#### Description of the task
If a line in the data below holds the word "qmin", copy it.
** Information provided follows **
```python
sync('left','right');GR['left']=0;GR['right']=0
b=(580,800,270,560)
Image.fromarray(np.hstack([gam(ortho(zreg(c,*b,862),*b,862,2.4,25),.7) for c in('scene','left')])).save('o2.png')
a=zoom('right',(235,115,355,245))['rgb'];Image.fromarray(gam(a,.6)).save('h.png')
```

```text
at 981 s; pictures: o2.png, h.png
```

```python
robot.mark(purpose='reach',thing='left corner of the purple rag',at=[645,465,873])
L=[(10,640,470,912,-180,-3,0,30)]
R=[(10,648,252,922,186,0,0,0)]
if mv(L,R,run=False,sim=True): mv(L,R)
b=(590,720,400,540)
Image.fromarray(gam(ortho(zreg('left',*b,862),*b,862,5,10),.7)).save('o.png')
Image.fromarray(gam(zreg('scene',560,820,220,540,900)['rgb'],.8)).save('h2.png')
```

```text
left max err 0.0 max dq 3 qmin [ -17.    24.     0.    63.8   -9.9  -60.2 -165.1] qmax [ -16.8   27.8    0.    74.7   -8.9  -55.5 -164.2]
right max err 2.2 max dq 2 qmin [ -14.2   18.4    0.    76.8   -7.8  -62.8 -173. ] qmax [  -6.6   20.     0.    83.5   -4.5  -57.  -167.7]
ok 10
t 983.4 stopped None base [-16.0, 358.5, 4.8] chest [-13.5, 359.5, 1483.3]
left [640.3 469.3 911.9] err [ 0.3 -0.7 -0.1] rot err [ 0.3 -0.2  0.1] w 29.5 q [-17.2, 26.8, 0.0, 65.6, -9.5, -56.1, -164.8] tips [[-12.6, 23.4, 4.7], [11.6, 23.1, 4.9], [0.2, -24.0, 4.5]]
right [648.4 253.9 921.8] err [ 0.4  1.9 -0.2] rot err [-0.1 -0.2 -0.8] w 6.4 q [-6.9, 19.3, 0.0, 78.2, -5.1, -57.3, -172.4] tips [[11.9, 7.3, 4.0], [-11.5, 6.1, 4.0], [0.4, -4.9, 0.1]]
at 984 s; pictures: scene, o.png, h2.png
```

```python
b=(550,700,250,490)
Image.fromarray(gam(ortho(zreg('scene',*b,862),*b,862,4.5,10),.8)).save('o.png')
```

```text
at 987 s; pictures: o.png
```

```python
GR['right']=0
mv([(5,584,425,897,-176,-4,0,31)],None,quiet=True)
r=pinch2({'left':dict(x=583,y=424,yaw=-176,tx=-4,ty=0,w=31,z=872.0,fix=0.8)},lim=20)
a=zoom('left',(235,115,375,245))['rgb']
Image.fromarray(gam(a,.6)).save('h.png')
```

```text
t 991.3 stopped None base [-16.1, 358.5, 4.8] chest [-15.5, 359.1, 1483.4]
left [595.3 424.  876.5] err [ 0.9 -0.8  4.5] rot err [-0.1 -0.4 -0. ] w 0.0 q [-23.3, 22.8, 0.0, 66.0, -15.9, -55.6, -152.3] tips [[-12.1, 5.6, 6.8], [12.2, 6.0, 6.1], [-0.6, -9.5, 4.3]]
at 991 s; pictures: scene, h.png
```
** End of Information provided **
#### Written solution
left max err 0.0 max dq 3 qmin [ -17.    24.     0.    63.8   -9.9  -60.2 -165.1] qmax [ -16.8   27.8    0.    74.7   -8.9  -55.5 -164.2]
right max err 2.2 max dq 2 qmin [ -14.2   18.4    0.    76.8   -7.8  -62.8 -173. ] qmax [  -6.6   20.     0.    83.5   -4.5  -57.  -167.7]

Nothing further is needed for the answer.